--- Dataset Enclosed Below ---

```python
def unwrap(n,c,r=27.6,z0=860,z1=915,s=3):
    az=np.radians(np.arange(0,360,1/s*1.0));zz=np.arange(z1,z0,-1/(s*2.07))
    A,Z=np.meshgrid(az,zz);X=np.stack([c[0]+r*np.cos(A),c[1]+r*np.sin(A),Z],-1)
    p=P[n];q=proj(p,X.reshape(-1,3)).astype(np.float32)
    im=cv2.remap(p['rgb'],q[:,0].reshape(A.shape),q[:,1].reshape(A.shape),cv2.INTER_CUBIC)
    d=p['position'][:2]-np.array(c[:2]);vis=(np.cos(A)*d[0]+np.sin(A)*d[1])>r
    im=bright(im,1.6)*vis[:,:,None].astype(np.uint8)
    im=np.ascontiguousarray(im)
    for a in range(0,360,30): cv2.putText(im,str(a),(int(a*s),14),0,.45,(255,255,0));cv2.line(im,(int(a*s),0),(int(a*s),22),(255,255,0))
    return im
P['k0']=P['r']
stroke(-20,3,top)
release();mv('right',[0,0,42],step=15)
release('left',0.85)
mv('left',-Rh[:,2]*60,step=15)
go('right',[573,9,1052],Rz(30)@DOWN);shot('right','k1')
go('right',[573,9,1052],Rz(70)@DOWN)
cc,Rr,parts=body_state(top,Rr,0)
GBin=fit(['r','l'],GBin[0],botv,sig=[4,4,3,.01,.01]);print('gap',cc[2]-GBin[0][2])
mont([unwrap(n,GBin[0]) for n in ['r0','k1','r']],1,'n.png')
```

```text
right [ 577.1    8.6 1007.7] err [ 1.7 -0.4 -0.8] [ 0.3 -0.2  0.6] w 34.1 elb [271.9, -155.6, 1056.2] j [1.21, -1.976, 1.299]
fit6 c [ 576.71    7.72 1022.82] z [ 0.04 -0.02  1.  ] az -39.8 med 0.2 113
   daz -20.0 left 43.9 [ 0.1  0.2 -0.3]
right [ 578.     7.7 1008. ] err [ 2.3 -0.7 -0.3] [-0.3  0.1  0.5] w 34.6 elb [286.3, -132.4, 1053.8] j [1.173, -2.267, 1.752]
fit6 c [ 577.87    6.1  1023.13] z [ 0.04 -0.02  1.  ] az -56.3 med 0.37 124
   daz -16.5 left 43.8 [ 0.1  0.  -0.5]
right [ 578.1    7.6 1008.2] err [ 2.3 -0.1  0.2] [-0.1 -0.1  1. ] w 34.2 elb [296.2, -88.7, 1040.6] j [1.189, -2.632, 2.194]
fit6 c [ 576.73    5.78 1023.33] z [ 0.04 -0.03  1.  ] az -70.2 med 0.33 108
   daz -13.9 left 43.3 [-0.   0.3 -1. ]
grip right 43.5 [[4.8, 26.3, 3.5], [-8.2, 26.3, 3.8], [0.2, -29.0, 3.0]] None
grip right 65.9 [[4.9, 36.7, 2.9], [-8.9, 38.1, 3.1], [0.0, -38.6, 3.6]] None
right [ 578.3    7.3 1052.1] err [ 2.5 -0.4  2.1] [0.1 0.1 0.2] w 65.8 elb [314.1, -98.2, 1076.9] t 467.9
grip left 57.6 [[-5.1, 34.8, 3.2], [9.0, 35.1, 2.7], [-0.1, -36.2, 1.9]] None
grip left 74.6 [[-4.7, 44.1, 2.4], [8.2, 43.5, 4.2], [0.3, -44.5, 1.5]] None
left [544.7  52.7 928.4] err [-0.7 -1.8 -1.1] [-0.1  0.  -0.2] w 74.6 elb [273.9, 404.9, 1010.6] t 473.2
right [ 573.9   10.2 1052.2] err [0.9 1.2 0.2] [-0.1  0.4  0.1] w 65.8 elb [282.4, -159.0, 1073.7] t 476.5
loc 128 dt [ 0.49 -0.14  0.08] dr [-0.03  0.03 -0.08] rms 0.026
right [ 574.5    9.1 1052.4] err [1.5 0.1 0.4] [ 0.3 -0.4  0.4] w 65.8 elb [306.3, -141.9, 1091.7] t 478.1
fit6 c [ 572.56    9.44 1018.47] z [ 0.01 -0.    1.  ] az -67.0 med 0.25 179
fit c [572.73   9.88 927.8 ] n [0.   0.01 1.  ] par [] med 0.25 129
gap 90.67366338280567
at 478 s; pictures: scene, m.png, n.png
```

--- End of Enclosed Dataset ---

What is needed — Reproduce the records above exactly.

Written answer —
```python
def unwrap(n,c,r=27.6,z0=860,z1=915,s=3):
    az=np.radians(np.arange(0,360,1/s*1.0));zz=np.arange(z1,z0,-1/(s*2.07))
    A,Z=np.meshgrid(az,zz);X=np.stack([c[0]+r*np.cos(A),c[1]+r*np.sin(A),Z],-1)
    p=P[n];q=proj(p,X.reshape(-1,3)).astype(np.float32)
    im=cv2.remap(p['rgb'],q[:,0].reshape(A.shape),q[:,1].reshape(A.shape),cv2.INTER_CUBIC)
    d=p['position'][:2]-np.array(c[:2]);vis=(np.cos(A)*d[0]+np.sin(A)*d[1])>r
    im=bright(im,1.6)*vis[:,:,None].astype(np.uint8)
    im=np.ascontiguousarray(im)
    for a in range(0,360,30): cv2.putText(im,str(a),(int(a*s),14),0,.45,(255,255,0));cv2.line(im,(int(a*s),0),(int(a*s),22),(255,255,0))
    return im
P['k0']=P['r']
stroke(-20,3,top)
release();mv('right',[0,0,42],step=15)
release('left',0.85)
mv('left',-Rh[:,2]*60,step=15)
go('right',[573,9,1052],Rz(30)@DOWN);shot('right','k1')
go('right',[573,9,1052],Rz(70)@DOWN)
cc,Rr,parts=body_state(top,Rr,0)
GBin=fit(['r','l'],GBin[0],botv,sig=[4,4,3,.01,.01]);print('gap',cc[2]-GBin[0][2])
mont([unwrap(n,GBin[0]) for n in ['r0','k1','r']],1,'n.png')
```

```text
right [ 577.1    8.6 1007.7] err [ 1.7 -0.4 -0.8] [ 0.3 -0.2  0.6] w 34.1 elb [271.9, -155.6, 1056.2] j [1.21, -1.976, 1.299]
fit6 c [ 576.71    7.72 1022.82] z [ 0.04 -0.02  1.  ] az -39.8 med 0.2 113
   daz -20.0 left 43.9 [ 0.1  0.2 -0.3]
right [ 578.     7.7 1008. ] err [ 2.3 -0.7 -0.3] [-0.3  0.1  0.5] w 34.6 elb [286.3, -132.4, 1053.8] j [1.173, -2.267, 1.752]
fit6 c [ 577.87    6.1  1023.13] z [ 0.04 -0.02  1.  ] az -56.3 med 0.37 124
   daz -16.5 left 43.8 [ 0.1  0.  -0.5]
right [ 578.1    7.6 1008.2] err [ 2.3 -0.1  0.2] [-0.1 -0.1  1. ] w 34.2 elb [296.2, -88.7, 1040.6] j [1.189, -2.632, 2.194]
fit6 c [ 576.73    5.78 1023.33] z [ 0.04 -0.03  1.  ] az -70.2 med 0.33 108
   daz -13.9 left 43.3 [-0.   0.3 -1. ]
grip right 43.5 [[4.8, 26.3, 3.5], [-8.2, 26.3, 3.8], [0.2, -29.0, 3.0]] None
grip right 65.9 [[4.9, 36.7, 2.9], [-8.9, 38.1, 3.1], [0.0, -38.6, 3.6]] None
right [ 578.3    7.3 1052.1] err [ 2.5 -0.4  2.1] [0.1 0.1 0.2] w 65.8 elb [314.1, -98.2, 1076.9] t 467.9
grip left 57.6 [[-5.1, 34.8, 3.2], [9.0, 35.1, 2.7], [-0.1, -36.2, 1.9]] None
grip left 74.6 [[-4.7, 44.1, 2.4], [8.2, 43.5, 4.2], [0.3, -44.5, 1.5]] None
left [544.7  52.7 928.4] err [-0.7 -1.8 -1.1] [-0.1  0.  -0.2] w 74.6 elb [273.9, 404.9, 1010.6] t 473.2
right [ 573.9   10.2 1052.2] err [0.9 1.2 0.2] [-0.1  0.4  0.1] w 65.8 elb [282.4, -159.0, 1073.7] t 476.5
loc 128 dt [ 0.49 -0.14  0.08] dr [-0.03  0.03 -0.08] rms 0.026
right [ 574.5    9.1 1052.4] err [1.5 0.1 0.4] [ 0.3 -0.4  0.4] w 65.8 elb [306.3, -141.9, 1091.7] t 478.1
fit6 c [ 572.56    9.44 1018.47] z [ 0.01 -0.    1.  ] az -67.0 med 0.25 179
fit c [572.73   9.88 927.8 ] n [0.   0.01 1.  ] par [] med 0.25 129
gap 90.67366338280567
at 478 s; pictures: scene, m.png, n.png
```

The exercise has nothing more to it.